Chapter 13-3: Intersections of Polar Curves
Ok, it's a nice and easy 2 page lesson. A break for all you lucky juniors and seniors in time for prom.
This lesson is discusses the basics on finding the intersections points when given two polar curves.
Basically to find the number of intersections, and the point they intersect, we insert the equation into the regular function mode. After that, we just do the regular calc -> intersect stuff...
For those that do not understand what I am saying...
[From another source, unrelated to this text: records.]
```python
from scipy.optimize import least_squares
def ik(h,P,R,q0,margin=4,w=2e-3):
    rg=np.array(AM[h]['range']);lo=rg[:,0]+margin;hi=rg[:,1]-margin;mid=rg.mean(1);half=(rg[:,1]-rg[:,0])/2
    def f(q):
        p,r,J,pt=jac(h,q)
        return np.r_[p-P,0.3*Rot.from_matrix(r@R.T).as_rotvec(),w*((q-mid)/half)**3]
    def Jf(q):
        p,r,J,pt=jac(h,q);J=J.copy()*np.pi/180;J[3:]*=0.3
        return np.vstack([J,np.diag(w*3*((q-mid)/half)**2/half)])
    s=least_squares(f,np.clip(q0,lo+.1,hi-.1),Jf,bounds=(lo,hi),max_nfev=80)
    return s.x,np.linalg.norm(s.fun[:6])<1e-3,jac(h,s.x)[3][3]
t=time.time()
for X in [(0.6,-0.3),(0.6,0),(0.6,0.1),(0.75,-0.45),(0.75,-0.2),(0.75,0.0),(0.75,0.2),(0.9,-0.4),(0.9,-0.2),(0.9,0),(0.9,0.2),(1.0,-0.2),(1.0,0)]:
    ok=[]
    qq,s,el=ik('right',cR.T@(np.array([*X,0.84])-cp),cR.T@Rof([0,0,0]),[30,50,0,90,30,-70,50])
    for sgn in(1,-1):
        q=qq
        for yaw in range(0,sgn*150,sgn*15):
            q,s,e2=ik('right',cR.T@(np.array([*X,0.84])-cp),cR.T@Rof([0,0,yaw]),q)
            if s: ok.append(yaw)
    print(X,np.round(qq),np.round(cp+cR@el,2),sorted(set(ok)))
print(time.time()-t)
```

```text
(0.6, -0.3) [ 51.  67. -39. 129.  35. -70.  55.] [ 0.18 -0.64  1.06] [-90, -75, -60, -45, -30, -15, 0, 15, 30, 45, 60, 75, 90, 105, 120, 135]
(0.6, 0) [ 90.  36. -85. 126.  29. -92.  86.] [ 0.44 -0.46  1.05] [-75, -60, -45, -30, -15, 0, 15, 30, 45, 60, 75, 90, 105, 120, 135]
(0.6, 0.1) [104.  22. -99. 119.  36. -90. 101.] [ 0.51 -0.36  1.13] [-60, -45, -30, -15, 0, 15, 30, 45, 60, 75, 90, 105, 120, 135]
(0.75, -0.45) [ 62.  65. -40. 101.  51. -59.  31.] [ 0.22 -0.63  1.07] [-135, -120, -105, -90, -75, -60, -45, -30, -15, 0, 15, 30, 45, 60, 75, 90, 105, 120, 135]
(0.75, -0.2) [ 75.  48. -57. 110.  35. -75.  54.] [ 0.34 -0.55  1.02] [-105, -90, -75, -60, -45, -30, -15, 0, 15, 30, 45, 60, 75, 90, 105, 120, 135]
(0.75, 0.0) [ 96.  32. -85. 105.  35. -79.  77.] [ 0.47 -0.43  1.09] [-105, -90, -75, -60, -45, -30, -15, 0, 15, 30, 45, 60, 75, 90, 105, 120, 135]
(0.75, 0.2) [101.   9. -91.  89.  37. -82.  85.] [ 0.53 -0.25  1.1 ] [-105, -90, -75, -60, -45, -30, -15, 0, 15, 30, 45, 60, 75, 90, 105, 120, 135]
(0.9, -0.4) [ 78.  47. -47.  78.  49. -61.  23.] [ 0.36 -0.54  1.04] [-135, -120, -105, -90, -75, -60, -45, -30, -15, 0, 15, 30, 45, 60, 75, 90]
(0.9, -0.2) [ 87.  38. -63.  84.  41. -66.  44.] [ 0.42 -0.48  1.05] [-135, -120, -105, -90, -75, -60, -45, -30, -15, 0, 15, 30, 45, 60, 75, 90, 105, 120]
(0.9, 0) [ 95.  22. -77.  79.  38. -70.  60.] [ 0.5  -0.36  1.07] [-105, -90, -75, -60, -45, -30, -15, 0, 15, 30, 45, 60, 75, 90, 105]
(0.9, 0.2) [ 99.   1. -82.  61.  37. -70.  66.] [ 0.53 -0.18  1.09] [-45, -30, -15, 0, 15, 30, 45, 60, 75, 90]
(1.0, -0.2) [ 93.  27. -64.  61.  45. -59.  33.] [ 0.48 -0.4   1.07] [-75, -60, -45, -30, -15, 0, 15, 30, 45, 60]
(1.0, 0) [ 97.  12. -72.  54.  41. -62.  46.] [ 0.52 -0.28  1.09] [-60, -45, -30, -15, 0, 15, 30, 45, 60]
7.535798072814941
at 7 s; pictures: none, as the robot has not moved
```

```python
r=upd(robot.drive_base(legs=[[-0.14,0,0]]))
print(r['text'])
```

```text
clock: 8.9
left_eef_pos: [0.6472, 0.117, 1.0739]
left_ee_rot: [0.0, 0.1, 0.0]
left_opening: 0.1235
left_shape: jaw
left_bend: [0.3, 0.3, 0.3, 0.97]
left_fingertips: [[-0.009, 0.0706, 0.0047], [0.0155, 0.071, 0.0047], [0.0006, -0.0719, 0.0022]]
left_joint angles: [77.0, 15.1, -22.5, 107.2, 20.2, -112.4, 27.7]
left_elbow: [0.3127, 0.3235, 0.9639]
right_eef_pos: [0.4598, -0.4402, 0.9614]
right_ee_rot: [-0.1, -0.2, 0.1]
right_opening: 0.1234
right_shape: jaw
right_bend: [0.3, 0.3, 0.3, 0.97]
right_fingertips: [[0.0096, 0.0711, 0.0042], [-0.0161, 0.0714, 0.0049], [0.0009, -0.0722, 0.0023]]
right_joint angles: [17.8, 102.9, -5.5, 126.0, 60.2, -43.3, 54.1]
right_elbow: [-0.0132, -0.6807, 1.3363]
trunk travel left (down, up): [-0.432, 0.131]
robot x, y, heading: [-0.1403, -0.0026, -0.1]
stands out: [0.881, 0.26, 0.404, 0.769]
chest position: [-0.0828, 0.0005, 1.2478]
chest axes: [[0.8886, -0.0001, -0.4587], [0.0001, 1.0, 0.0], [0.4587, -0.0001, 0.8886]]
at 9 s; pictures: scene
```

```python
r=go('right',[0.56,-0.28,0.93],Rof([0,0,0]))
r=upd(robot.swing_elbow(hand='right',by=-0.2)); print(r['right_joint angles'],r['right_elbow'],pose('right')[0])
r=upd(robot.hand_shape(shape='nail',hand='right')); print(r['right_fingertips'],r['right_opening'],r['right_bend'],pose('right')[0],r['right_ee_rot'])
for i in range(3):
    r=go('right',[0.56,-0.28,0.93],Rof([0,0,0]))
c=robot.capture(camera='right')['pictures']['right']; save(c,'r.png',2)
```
I'll point out the different steps
1) Get out your calculator
2) Press Mode
3) Select Func if it is not already selected. (If you realized that Func stands for function, then you are really smart. =])
4) Press Y=
5) Insert equations!!!
6) Go to Window and set Xmin = 0 and Xmax =360 (this is because the polar coordinate system is 360 degrees.) The Ymin and max vary depending on the graph
7) Now, press graph!
8) OMG, a graph. Now we can not only find the number of times the two graphs intersect each other, but we can also find out WHERE they intersect each other.
9) I'm not going to explain the intersect stuff...we did it a million times already.
Ok, now that we have the intersection point...
The X-Coordinate is the degree, and the y is the r...
so the format will be (r, theta)
Alright...now to put all of this information into use...
We are given 2 equations, and we are required to find the intersection points between the two graphs.
Now, we graph them on our calculator. In polar mode, the two equations should look like this...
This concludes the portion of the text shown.